Stabs—Havik would not acknowledge a fictitious rank—bolted down the ramp. Tail rattling, the kumakre pounced and tumbled with the ball, the bell jingling merrily.
Ren kneeled and opened the box. “This part was specially made. If you damaged it, we will be here another day.”
“Unacceptable.”
The ball rolled away, and Stabs scurried after, chasing the sound. A dock worker shouted in alarm and pressed himself against the side of a ship as Stabs dashed past. Havik assured the male he was safe if he remained still.
“You bought the kumakre a toy?”
Ren seemed unconcerned that he insulted the dignity of a fierce and wild predator with a few credits’ worth of plastic and metal and completely ignored Havik. “If y
ou do not wish to wait, then do not attack males holding expensive, custom made converters,” he said. He lifted a piece of silver metal that appeared very much to be two cups welded together.
“That was custom made?” Havik did not understand mechanics.
“Yes. The inner chamber degrades over time.” Ren tapped the center where the cups joined. “I could waste days searching junkyards for the part, but it would be worn and fail, just as our current one does. Fortunately, this appears to have survived your temper tantrum.”
Havik had the overwhelming urge to punch Ren again. “How long until we’re ready to fly?”
“Three hours.”
“Make it one.” He needed to follow Thalia. The tracker worked at a considerable distance but the itching inside his head would cease if he were moving toward her, not sitting still while Ren played with his parts.
Thalia would have snorted at that, making such a ludicrous sound with her tiny Terran nose and sinus cavity.
“Impossible.
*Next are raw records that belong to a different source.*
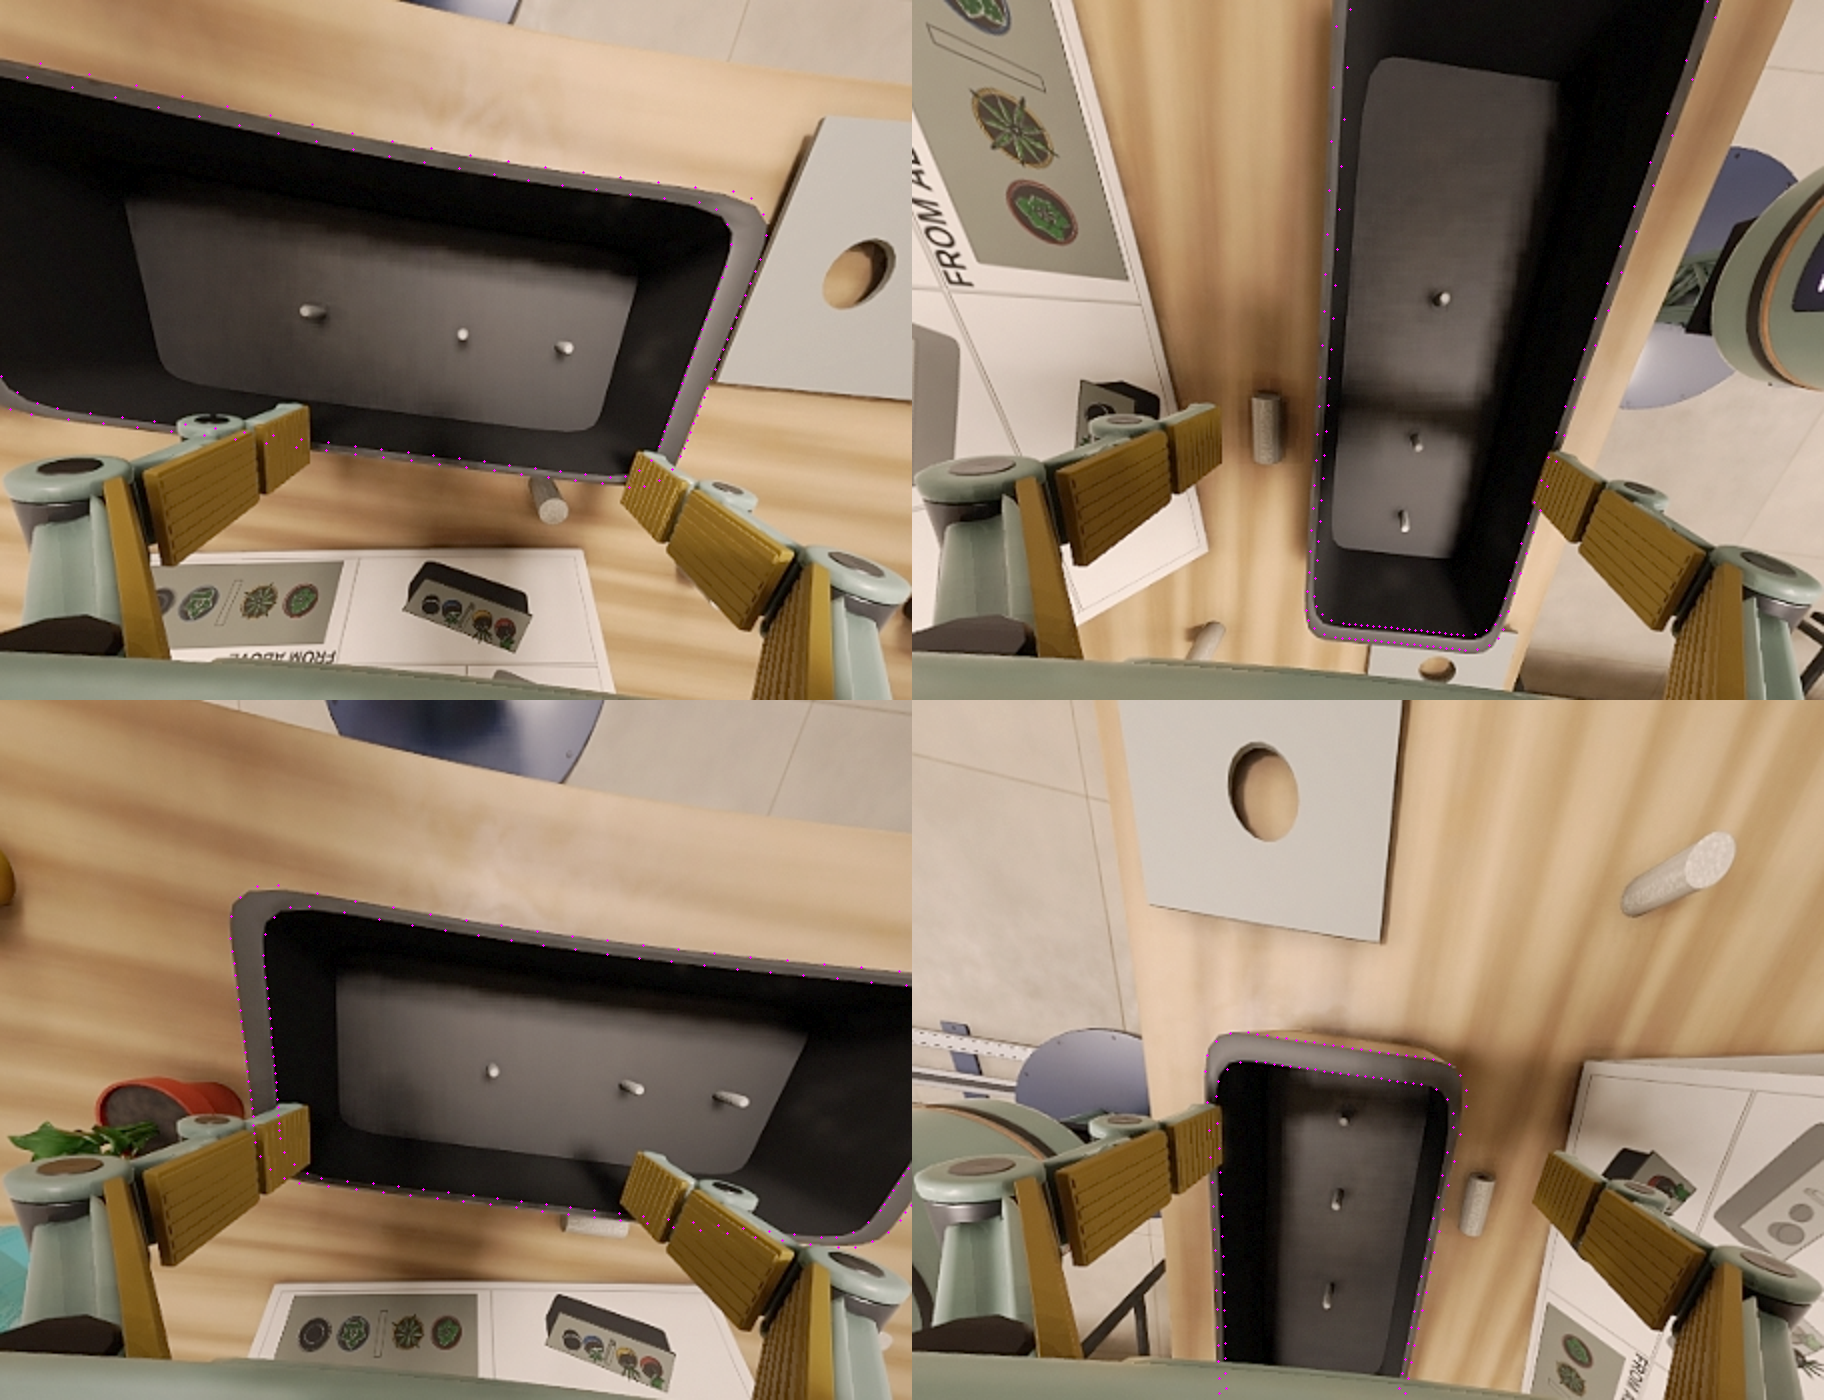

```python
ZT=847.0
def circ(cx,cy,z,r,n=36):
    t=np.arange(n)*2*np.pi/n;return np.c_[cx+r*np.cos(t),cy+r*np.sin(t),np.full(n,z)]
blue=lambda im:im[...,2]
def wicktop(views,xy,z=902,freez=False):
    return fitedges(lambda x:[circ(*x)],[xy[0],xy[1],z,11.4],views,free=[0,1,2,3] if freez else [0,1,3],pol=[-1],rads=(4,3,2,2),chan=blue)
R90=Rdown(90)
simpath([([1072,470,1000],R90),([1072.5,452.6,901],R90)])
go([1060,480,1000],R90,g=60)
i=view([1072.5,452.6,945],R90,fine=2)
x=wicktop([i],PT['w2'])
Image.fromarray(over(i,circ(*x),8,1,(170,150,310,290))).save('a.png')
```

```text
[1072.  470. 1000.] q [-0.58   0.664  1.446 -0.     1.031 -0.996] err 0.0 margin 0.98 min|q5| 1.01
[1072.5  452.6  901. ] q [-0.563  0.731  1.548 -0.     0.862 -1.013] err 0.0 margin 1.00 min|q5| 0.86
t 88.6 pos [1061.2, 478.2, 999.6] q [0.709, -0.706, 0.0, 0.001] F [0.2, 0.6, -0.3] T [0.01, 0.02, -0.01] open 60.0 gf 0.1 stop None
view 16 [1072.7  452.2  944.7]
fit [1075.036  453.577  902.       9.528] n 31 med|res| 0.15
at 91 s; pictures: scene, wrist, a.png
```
The material needs to be tempered or it will crack, and that will cause a cascade—” Ren babbled, listing a series of mechanical failures that would prove fatal.
Havik ceased to listen. “Do it.”
He scooped up Stabs, clutching and hissing at the ball, and marched up the ramp.
Chapter 13
Thalia
The crew was less than warm with their greetings.
“Captain brought in another stray. This one won’t last a week,” a human man with a rough salt and pepper beard said. He looked like he fought hard in the battle of life but still lost.
“Please, question me some more,” Sue said, silencing the man with a look. “Dray, give her Paadric’s old cabin.”
Dray, the other Sangrin male who had been at the bar, asked, “Do you have luggage or something?”
“What you see is what you get. I didn’t have time to pack a bag before I was asked to leave the ship,” Thalia said, trying to keep her voice light. She wanted the smuggler crew to underestimate her because you never question the motive of those you think of as harmless. If anyone questioned her, she’d have to spin a lie, and making up lies on the spot was harder than people thought.